Tylototriton uyenoi

Scientific classification
- Kingdom: Animalia
- Phylum: Chordata
- Class: Amphibia
- Order: Urodela
- Family: Salamandridae
- Genus: Tylototriton
- Species: T. uyenoi
- Binomial name: Tylototriton uyenoi Nishikawa, Khonsue, Pomchote, and Matsui, 2013

= Tylototriton uyenoi =

- Genus: Tylototriton
- Species: uyenoi
- Authority: Nishikawa, Khonsue, Pomchote, and Matsui, 2013

Species of amphibian

Tylototriton uyenoi, the Chiang Mai crocodile newt, is a newt endemic to Chiang Mai Province, Thailand. It was distinguished from Tylototriton shanjing, the emperor newt, in 2013. The species was named in honor of herpetologist Shun-ichi Ueno. T. uyenoi is one of the few salamander species endemic to Thailand.

==Description==
Tylototriton uyenoi bears a prominent ridge on its back, flanked by two rows of raised bumps; the head bears parallel ridges.

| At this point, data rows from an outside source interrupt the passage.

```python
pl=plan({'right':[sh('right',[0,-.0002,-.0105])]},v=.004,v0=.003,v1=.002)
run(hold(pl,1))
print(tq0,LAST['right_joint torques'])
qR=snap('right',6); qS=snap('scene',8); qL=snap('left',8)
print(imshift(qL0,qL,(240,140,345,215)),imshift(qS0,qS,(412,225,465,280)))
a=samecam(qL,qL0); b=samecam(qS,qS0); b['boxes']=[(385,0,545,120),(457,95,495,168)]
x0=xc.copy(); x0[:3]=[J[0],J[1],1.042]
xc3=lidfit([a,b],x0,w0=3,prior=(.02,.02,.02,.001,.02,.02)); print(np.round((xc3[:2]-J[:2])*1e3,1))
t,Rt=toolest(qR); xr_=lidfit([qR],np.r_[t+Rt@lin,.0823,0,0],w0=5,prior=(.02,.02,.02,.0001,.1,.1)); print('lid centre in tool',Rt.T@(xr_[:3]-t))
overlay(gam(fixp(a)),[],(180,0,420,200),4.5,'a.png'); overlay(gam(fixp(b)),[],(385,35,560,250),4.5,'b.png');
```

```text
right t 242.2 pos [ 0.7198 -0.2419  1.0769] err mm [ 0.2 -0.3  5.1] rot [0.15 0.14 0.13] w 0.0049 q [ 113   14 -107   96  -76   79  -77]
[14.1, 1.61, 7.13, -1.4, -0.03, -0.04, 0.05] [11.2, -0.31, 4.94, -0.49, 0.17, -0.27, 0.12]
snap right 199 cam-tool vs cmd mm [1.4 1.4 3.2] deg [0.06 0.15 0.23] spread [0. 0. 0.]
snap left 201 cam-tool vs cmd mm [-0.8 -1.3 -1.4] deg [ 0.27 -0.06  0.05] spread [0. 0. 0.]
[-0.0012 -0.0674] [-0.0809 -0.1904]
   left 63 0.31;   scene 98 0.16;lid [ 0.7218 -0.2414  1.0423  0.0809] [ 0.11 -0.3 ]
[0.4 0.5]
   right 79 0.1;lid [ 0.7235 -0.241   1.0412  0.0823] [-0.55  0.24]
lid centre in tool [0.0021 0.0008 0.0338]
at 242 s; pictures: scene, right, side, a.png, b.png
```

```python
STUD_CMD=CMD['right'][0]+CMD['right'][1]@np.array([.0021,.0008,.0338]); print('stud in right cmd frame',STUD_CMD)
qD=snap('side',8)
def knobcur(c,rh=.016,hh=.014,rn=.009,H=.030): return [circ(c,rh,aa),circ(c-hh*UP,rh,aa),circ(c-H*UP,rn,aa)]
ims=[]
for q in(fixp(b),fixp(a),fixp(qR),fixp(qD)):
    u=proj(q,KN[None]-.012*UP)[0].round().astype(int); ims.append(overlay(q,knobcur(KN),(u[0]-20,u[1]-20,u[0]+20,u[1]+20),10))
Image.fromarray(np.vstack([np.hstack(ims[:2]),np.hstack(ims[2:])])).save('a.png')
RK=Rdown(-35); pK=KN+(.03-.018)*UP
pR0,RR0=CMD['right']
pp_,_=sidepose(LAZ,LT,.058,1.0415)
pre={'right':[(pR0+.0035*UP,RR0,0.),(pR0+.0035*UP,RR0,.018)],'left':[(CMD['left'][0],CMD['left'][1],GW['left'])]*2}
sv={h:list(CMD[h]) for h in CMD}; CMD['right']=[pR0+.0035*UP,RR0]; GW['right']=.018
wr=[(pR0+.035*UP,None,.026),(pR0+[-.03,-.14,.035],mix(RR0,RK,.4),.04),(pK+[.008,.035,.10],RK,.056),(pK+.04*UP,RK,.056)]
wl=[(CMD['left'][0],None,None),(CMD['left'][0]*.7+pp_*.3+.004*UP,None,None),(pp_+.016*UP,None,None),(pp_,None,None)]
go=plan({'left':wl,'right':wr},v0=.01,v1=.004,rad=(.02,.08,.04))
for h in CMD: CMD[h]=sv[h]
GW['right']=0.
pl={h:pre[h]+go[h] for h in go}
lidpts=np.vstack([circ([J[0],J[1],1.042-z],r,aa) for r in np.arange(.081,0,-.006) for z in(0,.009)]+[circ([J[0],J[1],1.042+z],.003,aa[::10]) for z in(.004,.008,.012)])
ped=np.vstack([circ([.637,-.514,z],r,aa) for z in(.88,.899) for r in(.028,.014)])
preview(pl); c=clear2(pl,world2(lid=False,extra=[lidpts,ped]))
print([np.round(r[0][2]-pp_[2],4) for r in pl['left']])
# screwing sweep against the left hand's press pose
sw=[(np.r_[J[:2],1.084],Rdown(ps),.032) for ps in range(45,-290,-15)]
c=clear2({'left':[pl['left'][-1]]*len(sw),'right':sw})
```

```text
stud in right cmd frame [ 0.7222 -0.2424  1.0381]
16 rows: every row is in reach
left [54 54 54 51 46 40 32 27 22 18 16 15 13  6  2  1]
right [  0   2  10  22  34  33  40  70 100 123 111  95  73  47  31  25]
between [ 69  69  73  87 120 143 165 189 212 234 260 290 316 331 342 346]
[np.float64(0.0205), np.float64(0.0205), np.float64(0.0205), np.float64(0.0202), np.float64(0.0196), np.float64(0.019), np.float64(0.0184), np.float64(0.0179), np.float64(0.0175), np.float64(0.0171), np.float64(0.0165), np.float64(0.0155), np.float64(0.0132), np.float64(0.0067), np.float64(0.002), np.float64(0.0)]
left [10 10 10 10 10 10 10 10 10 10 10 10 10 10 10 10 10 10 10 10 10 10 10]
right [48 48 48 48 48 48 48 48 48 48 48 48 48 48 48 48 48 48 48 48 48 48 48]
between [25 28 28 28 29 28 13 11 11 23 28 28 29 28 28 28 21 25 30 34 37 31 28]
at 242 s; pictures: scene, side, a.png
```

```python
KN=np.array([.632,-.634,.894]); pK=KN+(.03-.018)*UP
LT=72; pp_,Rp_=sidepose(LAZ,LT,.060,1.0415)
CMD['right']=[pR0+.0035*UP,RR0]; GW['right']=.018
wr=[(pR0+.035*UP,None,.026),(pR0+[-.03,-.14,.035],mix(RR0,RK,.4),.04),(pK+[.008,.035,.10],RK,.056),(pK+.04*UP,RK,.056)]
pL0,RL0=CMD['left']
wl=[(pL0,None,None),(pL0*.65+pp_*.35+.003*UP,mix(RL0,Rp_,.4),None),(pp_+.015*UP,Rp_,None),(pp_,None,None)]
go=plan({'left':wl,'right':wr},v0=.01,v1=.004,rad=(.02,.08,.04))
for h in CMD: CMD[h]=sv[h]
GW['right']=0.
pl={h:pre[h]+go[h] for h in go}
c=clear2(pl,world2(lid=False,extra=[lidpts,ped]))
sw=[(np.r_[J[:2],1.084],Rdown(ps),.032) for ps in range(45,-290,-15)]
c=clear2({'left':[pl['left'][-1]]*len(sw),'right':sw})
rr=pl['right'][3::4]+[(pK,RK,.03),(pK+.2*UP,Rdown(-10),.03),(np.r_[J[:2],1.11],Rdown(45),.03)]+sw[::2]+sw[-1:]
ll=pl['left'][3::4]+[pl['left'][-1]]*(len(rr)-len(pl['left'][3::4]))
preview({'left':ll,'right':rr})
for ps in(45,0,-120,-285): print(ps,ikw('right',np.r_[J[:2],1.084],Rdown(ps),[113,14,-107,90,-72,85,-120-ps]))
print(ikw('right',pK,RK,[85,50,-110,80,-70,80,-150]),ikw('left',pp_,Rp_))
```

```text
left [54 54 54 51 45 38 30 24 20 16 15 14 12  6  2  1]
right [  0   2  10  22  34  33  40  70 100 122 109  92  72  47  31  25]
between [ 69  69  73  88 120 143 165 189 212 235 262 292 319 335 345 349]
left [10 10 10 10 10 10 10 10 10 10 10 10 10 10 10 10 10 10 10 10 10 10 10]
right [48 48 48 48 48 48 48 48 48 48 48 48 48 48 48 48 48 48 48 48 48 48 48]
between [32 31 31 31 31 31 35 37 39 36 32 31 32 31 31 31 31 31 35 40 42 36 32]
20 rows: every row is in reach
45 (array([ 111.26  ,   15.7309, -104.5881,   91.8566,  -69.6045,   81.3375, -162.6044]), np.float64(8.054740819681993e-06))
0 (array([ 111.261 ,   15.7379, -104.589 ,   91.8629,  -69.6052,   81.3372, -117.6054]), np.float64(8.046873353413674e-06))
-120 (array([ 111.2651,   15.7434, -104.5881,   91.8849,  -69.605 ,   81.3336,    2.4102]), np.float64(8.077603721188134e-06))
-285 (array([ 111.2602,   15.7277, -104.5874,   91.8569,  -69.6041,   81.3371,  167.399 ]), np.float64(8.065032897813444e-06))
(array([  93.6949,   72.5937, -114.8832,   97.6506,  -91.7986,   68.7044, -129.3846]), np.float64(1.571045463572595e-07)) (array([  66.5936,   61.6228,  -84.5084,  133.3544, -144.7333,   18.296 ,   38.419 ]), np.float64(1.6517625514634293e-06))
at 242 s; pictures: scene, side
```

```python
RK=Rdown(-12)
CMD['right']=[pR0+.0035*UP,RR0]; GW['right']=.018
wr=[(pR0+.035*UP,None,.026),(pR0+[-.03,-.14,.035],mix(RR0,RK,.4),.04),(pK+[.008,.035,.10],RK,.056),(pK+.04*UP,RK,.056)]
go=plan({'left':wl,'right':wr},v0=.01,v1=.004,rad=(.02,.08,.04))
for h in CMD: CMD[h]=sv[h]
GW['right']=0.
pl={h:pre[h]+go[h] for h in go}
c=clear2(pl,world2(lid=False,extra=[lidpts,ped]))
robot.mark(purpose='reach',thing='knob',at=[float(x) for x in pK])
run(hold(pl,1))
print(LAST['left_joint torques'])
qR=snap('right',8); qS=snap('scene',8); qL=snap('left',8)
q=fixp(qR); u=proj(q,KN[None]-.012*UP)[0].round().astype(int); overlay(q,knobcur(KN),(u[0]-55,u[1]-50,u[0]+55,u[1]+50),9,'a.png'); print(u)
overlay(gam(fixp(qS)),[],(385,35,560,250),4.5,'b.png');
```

These features are coloured orange, while the rest of the body is brownish black. Juveniles appear to be somewhat more highly coloured. Individuals reach an average length of 75–79 mm.

==Distribution==
The species occurs only in Chiang Mai Province, where it has been recorded in Chiang Dao Wildlife Sanctuary and Doi Inthanon National Park.

==Ecology==
The species appears to be a generalist predator, feeding on a variety of arthropods and snails. Breeding has been reported from May to July.